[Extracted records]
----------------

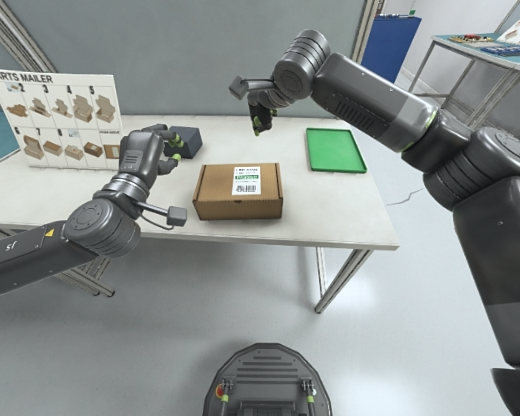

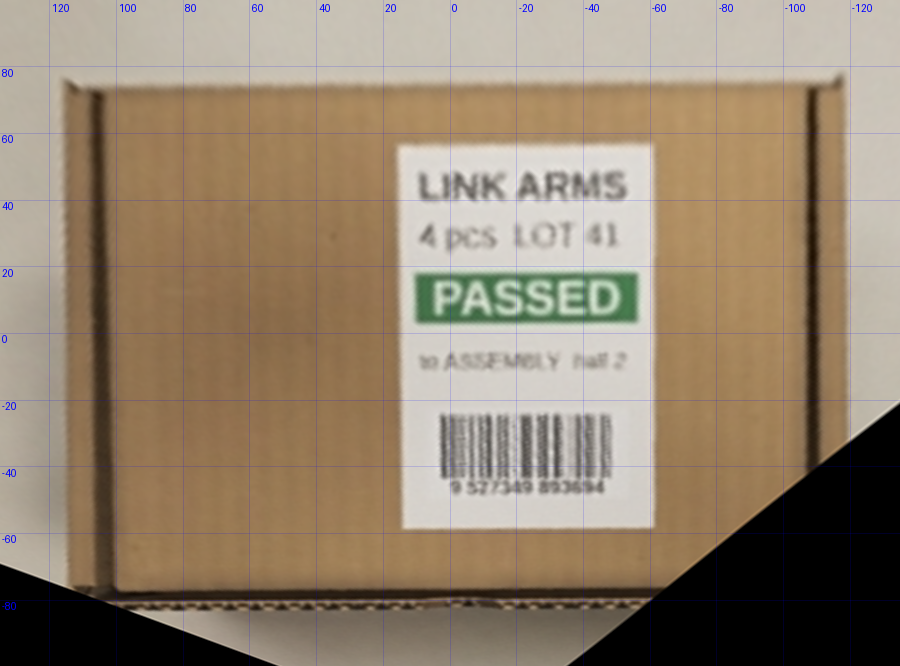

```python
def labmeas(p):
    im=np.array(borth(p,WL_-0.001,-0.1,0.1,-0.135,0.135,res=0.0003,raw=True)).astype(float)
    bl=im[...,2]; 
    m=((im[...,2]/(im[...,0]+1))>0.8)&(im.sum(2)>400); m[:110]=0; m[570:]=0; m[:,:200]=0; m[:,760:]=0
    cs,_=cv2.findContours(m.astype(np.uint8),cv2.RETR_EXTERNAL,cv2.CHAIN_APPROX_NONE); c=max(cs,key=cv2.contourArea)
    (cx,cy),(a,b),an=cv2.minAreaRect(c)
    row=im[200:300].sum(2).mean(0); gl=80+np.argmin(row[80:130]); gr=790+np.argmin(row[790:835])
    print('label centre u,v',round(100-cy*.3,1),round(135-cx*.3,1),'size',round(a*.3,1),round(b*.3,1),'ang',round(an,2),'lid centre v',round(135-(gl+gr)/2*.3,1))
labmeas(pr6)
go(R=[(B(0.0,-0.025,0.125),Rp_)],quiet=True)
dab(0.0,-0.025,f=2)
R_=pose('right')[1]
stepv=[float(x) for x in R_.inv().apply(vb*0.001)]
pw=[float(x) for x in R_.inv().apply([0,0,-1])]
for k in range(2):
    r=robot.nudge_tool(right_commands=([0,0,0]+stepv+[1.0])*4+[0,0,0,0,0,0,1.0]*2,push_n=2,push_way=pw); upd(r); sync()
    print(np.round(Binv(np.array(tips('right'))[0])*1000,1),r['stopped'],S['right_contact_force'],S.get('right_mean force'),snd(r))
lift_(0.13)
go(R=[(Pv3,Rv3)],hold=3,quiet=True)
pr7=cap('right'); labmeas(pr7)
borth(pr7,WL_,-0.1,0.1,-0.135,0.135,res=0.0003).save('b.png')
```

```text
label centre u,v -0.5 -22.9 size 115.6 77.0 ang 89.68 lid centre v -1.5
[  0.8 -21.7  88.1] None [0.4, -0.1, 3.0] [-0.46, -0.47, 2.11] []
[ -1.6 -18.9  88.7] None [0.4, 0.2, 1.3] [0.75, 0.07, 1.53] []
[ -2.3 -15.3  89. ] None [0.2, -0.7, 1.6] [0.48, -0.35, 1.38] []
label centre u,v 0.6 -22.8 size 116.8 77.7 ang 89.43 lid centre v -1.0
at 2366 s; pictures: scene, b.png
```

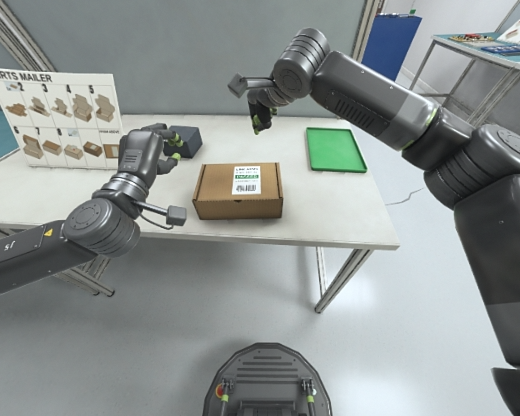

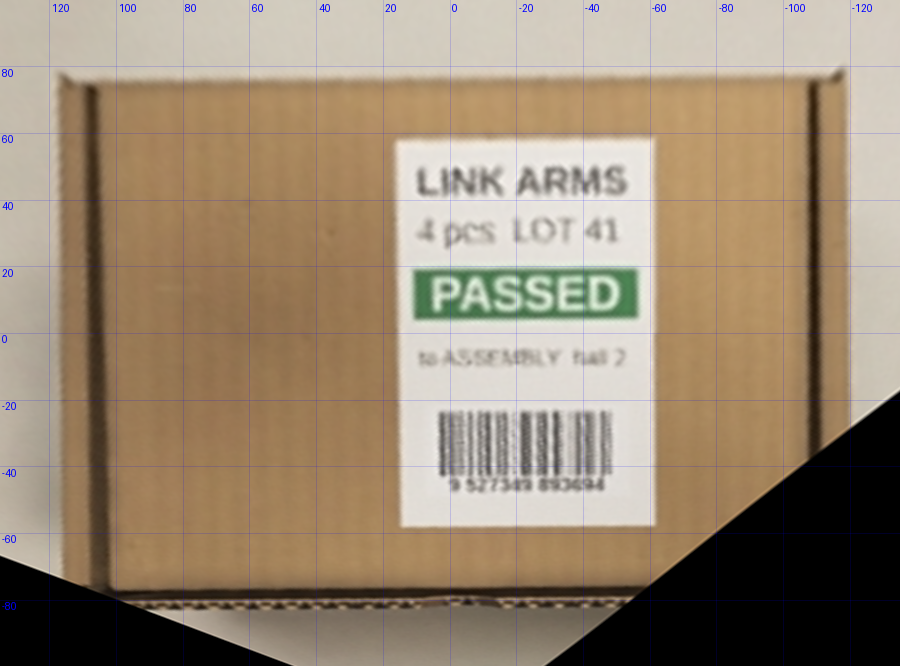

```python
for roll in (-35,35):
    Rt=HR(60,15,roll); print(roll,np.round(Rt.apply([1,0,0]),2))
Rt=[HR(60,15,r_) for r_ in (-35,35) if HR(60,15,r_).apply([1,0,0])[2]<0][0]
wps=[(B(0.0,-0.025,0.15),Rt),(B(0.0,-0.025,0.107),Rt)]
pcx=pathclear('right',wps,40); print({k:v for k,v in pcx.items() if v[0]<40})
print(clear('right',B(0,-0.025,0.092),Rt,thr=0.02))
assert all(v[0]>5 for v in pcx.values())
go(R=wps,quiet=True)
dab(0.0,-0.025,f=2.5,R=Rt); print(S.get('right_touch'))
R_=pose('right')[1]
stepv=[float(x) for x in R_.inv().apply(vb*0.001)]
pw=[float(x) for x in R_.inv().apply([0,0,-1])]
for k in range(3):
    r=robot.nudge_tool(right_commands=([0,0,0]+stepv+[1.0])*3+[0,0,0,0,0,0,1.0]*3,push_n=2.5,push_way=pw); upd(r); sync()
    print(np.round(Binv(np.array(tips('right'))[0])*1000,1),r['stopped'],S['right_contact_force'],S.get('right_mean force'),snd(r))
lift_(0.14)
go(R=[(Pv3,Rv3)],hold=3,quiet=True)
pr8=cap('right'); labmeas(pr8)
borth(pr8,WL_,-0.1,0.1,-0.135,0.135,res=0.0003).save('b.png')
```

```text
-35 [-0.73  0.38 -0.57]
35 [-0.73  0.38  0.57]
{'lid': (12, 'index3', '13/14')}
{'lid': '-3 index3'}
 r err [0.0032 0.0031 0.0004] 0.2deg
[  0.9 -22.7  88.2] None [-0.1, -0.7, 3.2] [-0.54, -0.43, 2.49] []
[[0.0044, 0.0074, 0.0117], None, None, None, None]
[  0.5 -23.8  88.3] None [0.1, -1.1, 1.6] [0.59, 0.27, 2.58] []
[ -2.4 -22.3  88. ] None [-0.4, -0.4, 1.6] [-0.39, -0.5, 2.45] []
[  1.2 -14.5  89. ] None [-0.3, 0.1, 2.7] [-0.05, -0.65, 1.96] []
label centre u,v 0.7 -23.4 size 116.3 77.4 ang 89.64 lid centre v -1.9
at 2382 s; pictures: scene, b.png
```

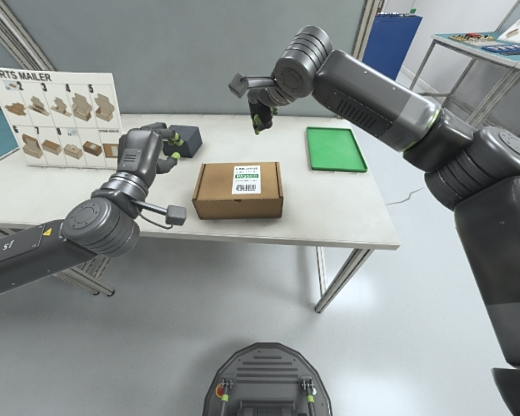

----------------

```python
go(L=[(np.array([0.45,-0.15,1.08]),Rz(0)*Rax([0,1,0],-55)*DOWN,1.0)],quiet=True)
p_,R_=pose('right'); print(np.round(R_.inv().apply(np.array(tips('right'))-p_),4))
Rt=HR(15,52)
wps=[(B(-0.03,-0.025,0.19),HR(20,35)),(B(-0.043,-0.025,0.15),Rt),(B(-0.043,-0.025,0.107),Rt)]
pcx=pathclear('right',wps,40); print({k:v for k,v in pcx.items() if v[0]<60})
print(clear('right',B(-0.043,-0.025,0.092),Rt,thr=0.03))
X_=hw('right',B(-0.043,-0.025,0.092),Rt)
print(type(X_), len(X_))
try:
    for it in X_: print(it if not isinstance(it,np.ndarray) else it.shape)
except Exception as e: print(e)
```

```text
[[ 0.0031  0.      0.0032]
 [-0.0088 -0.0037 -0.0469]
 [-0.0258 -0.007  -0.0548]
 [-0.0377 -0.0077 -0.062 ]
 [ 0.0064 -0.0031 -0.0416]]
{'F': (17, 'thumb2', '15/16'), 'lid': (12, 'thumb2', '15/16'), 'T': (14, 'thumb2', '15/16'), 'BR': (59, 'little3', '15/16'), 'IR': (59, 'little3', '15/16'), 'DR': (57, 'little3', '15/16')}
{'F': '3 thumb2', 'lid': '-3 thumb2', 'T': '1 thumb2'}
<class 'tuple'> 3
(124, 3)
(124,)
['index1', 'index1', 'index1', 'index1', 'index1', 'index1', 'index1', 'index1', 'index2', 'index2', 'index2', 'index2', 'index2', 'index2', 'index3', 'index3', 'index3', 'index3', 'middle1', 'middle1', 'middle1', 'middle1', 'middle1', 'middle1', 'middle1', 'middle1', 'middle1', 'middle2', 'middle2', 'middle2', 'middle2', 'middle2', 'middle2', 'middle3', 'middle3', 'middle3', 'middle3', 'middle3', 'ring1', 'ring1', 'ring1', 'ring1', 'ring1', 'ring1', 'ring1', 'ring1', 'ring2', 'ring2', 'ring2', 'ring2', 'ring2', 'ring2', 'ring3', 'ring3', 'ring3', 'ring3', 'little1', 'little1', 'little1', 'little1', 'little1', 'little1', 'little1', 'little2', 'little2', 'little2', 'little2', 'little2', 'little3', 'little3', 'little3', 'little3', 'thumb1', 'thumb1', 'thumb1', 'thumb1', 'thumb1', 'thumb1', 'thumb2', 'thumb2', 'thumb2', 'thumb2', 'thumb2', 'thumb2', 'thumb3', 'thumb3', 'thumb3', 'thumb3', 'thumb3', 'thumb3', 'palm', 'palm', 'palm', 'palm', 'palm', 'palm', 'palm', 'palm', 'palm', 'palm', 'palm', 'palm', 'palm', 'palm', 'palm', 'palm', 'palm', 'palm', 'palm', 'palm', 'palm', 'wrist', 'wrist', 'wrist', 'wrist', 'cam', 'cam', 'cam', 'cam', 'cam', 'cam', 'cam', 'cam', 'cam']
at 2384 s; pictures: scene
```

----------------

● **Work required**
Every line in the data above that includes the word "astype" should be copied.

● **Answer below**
    im=np.array(borth(p,WL_-0.001,-0.1,0.1,-0.135,0.135,res=0.0003,raw=True)).astype(float)
    cs,_=cv2.findContours(m.astype(np.uint8),cv2.RETR_EXTERNAL,cv2.CHAIN_APPROX_NONE); c=max(cs,key=cv2.contourArea)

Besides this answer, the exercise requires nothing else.